If signs of acute systemic toxicity occur, local anesthetics should be discontinued immediately. Treatment should be directed at maintaining adequate ventilation, oxygenation, and circulation. If necessary, artificial ventilation should be provided. If convulsions do not spontaneously resolve within 15 to 20 seconds, administer 1 to 3 mg/kg sodium thiopental intravenously to facilitate ventilation, or administer 0.1 mg/kg diazepam intravenously (this agent acts much more slowly). Prolonged convulsions compromise the patient's breathing and oxygenation. Injection of muscle relaxants (e.g., suxamethonium 1 mg/kg) provides favorable conditions for ventilation and oxygenation, but requires experience in tracheal intubation and mechanical ventilation. In case of bradycardia, administer atropine.
In case of circulatory depression, intravenous infusions are performed, dobutamine and, if necessary, norepinephrine are administered (initially 5 μg/kg/min, increasing by 0.05 mg/kg/min every 10 min if necessary) with hemodynamic monitoring in more complex cases. A trial of ephedrine is also possible.
In case of circulatory arrest, pneumocardiac resuscitation measures should be initiated immediately.
It is important to maintain adequate oxygenation, respiration, and circulation while correcting acidosis.
In case of cardiac arrest, prolonged resuscitation measures may be necessary.
Adverse reactions
Adverse effects caused by the drug itself may be difficult to distinguish from the physiological effects of nerve blockade (e.g., decreased blood pressure, bradycardia), and from phenomena caused directly by the needle puncture (e.g., nerve damage).

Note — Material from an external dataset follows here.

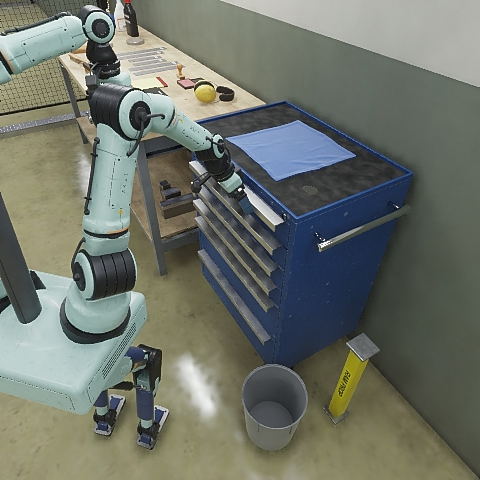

Neurological damage is a rare but well-known consequence of regional, especially epidural and spinal anesthesia.
| Very common (≥ 1/10) | Gastrointestinal: nausea Cardiovascular disorders: hypotension |
| Common (≥ 1/100, < 1/10) | Cardiovascular disorders: bradycardia, hypertension Central nervous system: paresthesia, dizziness Gastrointestinal: vomiting From the genitourinary system: urinary retention |
| Uncommon (≥ 1/1000, < 1/100) | Central nervous system: symptoms of CNS toxicity (convulsions, perioral paresthesia, numbness of the tongue, hyperacusis, visual disturbances, loss of consciousness, tremor, mild dizziness, tinnitus, dysarthria) |
| Rare (≥ 1/10,000, < 1/1,000) | On the part of the immune system: allergic reactions, in the most severe cases - anaphylactic shock Central nervous system: neuropathy, peripheral nerve damage, arachnoiditis, paresis and paraplegia On the part of the organs of vision: double vision Cardiovascular disorders: cardiac arrest, cardiac arrhythmias Respiratory system: respiratory depression |
Expiration date
3 years.
Storage conditions
Store in the original packaging at a temperature not exceeding 25 °C.
Incompatibility
Alkalization may cause precipitation, as bupivacaine is poorly soluble at pH above 6.5.
Packaging
5 ml in an ampoule; 10 ampoules in a cardboard box;
5 ml in an ampoule; 5 ampoules in a blister; 2 blisters in a cardboard box.
Vacation category
According to the recipe.
Producer
Limited Liability Company "Kharkiv Pharmaceutical Enterprise "People's Health".
Location of the manufacturer and address of its place of business
Ukraine, 61002, Kharkiv region, Kharkiv city, Kulykivska street, building 41.